Local History and Heritage - Green space in Coventry
pixrobin
Canley
5 of 6  Thu 5th Jun 2014 4:40pm  

Well put Mike. Most of south-west Coventry (Canley, Tile Hill, Eastern Green - basically from the Kenilworth Road through to Allesley Brook)) was, prior to 1926, part of the Leigh (of Stoneleigh) Estates. It was dotted with small farms and cottages for agricultural workers. But, the bicycle and car factories of Coventry were attracting immigrants - from all over Britain Wink I seem to have read somewhere that Coventry City council bought the land from Lord Leigh at about £125 an acre - quite a large debt to settle on its citizens. From research I know that Lord Leigh's Warwickshire lands brought him an annual income of over £22,000 per annum in the 1880s. I'll never know why my mother (1904-1975) held such reverence to Lord Leigh - though I presume it was drilled into her during her formative years which were spent in various tied cottages on Lord Leigh's land. Though some of the former Leigh lands were built upon during the 1930s it was the house-building boom of the late 1940s and 1950s that saw much of the rest of it swallowed up by council estates at Canley and Tile Hill in a bid by the council to house its citizens. At least in Canley and Tile Hill the housing didn't abutt the Coventry to Birmingham rail line, so residents didn't have trains passing within feet of their bedroom windows. I believe there's still a green swathe on the southern side of the rail track. Also there was very little use of high-rise accommodation in the area which cannot be said for areas like Hillfields. And, many of the woodlands in the area have been retained.

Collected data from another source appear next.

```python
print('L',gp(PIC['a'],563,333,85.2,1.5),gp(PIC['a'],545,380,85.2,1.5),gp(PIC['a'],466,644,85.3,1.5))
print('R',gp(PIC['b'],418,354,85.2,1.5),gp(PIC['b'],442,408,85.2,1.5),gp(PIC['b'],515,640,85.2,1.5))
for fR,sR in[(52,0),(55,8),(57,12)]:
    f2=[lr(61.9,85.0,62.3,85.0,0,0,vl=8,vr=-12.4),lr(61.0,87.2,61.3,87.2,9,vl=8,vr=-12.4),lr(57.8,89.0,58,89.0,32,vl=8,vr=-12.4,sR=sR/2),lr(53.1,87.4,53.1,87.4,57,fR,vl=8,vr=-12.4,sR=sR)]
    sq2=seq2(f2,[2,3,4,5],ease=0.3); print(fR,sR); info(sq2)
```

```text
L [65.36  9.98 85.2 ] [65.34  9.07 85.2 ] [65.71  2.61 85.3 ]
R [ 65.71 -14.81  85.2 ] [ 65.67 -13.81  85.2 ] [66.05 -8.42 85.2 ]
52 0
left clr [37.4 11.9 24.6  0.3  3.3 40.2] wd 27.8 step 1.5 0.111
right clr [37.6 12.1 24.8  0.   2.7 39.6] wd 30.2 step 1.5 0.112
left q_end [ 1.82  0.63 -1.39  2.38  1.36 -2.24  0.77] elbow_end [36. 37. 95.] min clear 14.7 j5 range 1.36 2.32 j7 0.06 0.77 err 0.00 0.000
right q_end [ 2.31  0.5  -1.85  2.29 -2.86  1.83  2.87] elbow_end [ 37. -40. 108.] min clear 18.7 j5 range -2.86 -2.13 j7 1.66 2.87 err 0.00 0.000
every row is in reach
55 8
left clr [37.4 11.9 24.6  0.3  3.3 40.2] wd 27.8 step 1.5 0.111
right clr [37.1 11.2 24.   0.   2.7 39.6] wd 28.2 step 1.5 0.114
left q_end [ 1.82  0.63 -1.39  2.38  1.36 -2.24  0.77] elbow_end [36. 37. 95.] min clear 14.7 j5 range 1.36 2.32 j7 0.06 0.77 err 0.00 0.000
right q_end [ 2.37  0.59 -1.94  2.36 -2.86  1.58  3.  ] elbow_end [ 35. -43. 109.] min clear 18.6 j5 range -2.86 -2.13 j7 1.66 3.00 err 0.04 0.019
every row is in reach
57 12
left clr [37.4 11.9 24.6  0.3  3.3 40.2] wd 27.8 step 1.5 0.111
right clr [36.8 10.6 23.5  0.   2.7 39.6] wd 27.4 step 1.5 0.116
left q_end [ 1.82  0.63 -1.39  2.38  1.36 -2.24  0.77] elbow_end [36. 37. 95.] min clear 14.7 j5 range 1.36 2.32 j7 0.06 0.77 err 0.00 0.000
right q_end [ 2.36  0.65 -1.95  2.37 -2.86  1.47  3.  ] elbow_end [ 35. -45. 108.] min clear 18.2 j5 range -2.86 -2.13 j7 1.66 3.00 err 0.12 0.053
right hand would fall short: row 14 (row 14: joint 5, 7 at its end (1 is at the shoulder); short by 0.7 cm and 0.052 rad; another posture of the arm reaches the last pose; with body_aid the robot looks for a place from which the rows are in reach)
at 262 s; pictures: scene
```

Local History and Heritage - Green space in Coventry
Disorganised1
Coventry
6 of 6  Sat 7th Jun 2014 2:12am  

We played for hours on the green by the brook along Brook Road, made a cycle race track down the length of it, and the bonfire on Guy Fawkes night - amazing nobody ever got seriously injured. But we'd still walk to Foleshill Park to play on the swings, and we played football and cricket in Coundon Park. We built dens in the trees over the brook, and underground dens on the piece of land on the otherside of the road, where they've put 6 or 8 houses now. We'd walk down to Corley Rocks and play there for the day, or we'd go catching newts and tadpoles in the ponds where Cardinal Newman school is now.